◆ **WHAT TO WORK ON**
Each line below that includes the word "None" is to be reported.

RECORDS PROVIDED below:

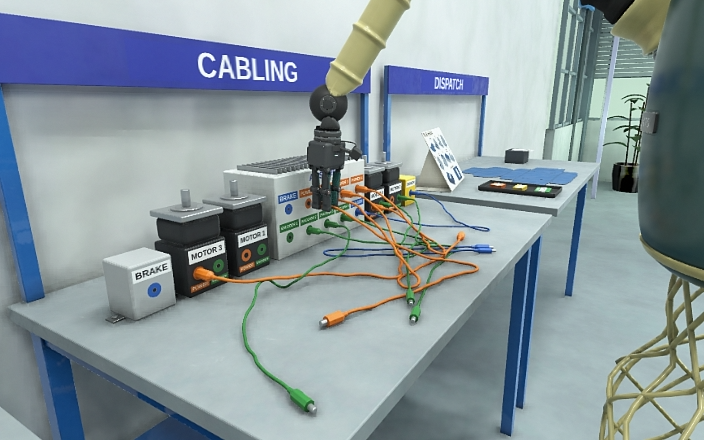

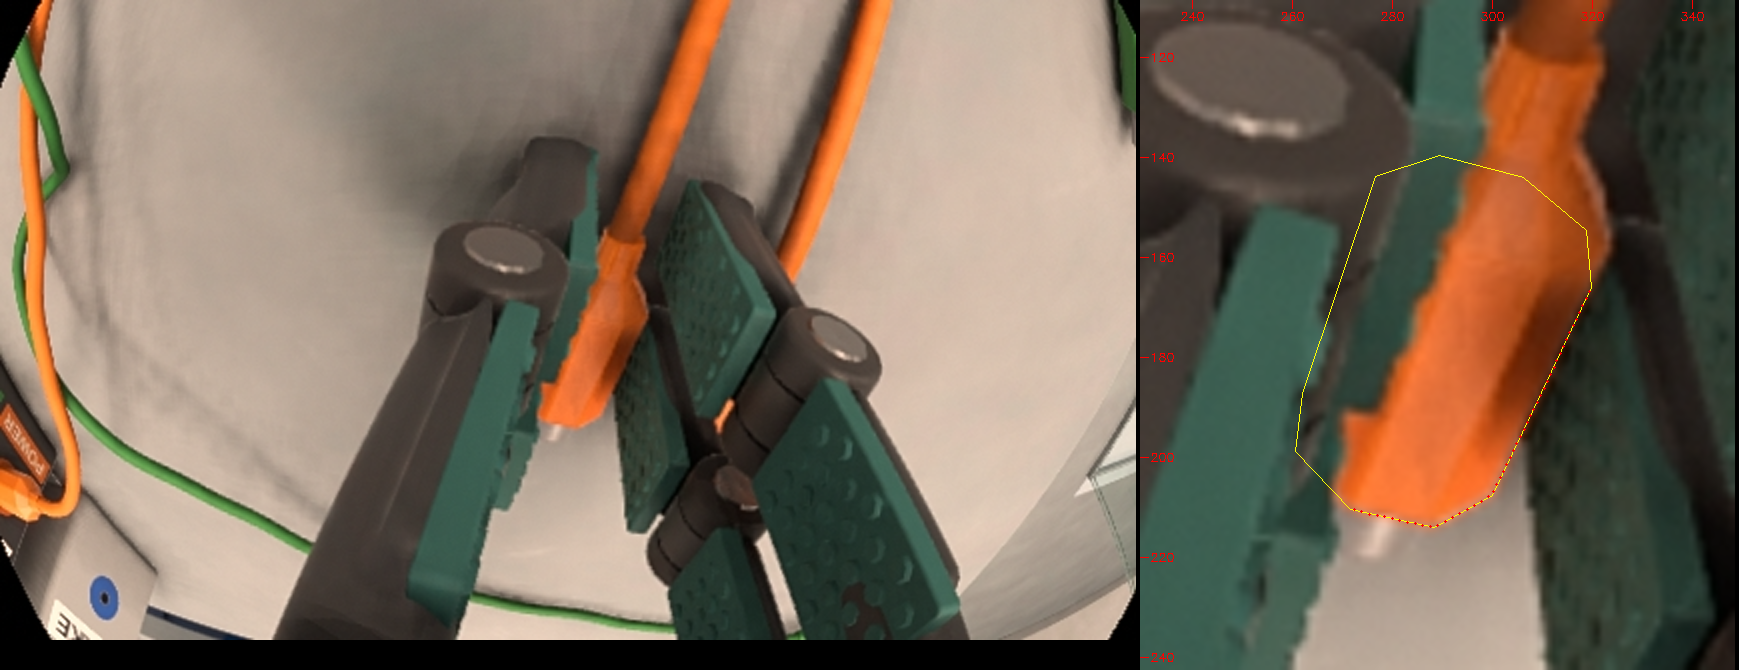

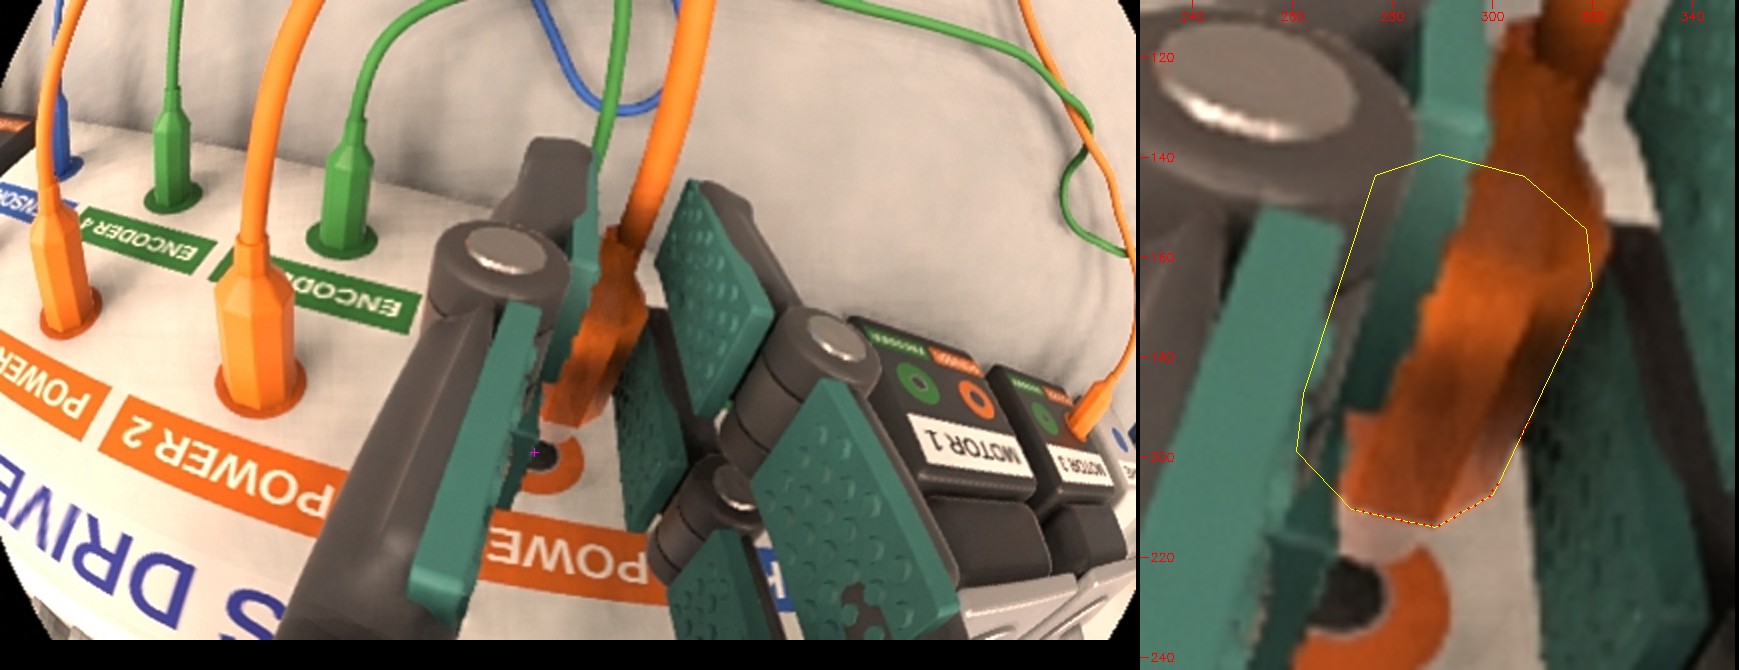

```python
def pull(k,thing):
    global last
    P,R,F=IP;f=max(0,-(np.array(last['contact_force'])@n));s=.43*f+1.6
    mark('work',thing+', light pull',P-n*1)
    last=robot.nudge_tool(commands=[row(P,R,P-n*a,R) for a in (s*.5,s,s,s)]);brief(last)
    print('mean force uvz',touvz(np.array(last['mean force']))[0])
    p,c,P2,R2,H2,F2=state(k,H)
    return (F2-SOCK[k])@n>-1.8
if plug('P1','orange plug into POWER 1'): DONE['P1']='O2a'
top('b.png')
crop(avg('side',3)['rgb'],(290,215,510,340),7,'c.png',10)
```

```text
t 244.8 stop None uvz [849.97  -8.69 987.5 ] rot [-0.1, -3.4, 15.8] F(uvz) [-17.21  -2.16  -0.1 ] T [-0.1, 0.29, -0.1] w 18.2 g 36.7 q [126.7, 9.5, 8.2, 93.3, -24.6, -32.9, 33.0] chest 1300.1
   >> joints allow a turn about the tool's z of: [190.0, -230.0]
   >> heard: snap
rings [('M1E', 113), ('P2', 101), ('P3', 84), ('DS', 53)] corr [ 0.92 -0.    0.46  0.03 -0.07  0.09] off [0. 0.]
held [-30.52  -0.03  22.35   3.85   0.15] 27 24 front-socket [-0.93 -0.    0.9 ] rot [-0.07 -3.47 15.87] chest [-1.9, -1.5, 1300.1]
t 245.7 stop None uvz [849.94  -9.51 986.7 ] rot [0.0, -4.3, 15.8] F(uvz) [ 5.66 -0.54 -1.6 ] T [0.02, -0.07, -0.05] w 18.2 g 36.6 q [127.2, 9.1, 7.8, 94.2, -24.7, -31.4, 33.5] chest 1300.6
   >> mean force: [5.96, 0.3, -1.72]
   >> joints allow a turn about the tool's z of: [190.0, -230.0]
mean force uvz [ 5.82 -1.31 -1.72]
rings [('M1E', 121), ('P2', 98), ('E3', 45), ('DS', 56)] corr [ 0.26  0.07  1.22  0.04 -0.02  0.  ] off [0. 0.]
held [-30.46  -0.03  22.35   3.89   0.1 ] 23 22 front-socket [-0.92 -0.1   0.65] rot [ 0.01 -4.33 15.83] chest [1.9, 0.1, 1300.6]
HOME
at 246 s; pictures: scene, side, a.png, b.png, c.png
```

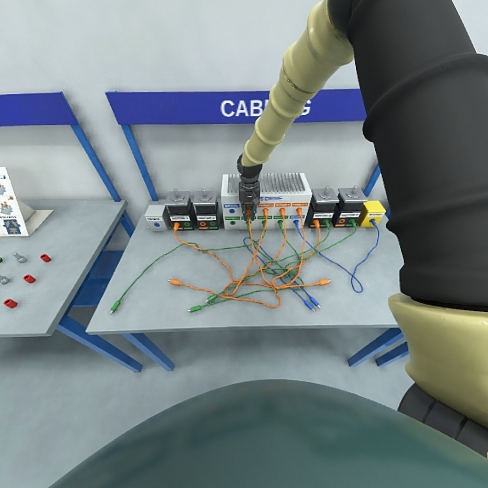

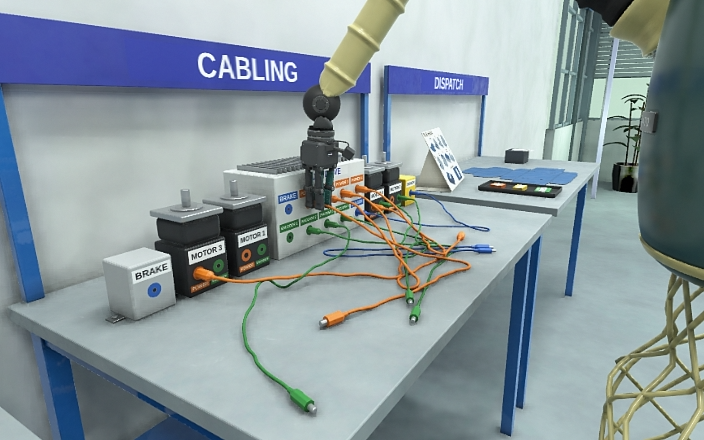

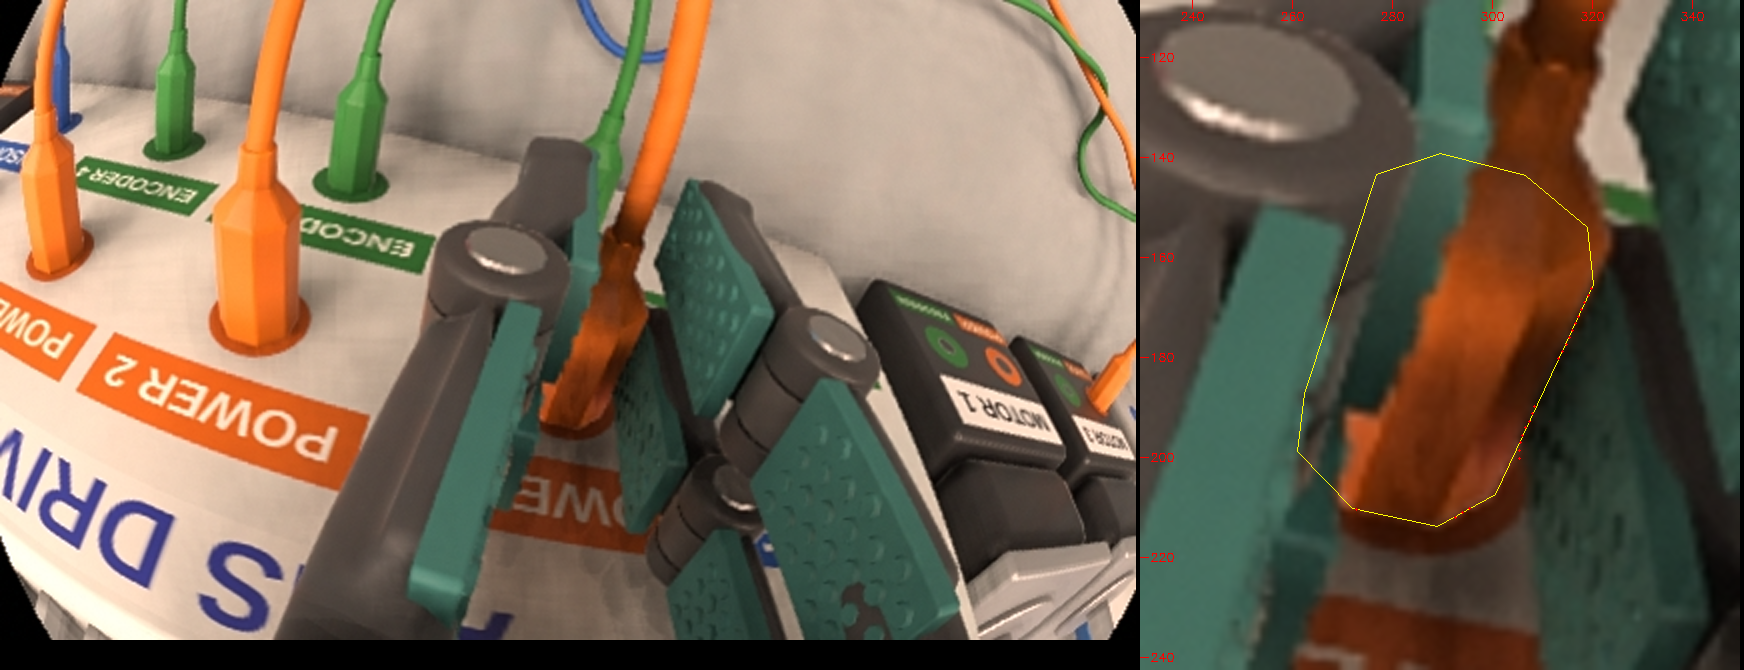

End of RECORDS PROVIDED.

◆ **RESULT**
t 244.8 stop None uvz [849.97  -8.69 987.5 ] rot [-0.1, -3.4, 15.8] F(uvz) [-17.21  -2.16  -0.1 ] T [-0.1, 0.29, -0.1] w 18.2 g 36.7 q [126.7, 9.5, 8.2, 93.3, -24.6, -32.9, 33.0] chest 1300.1
t 245.7 stop None uvz [849.94  -9.51 986.7 ] rot [0.0, -4.3, 15.8] F(uvz) [ 5.66 -0.54 -1.6 ] T [0.02, -0.07, -0.05] w 18.2 g 36.6 q [127.2, 9.1, 7.8, 94.2, -24.7, -31.4, 33.5] chest 1300.6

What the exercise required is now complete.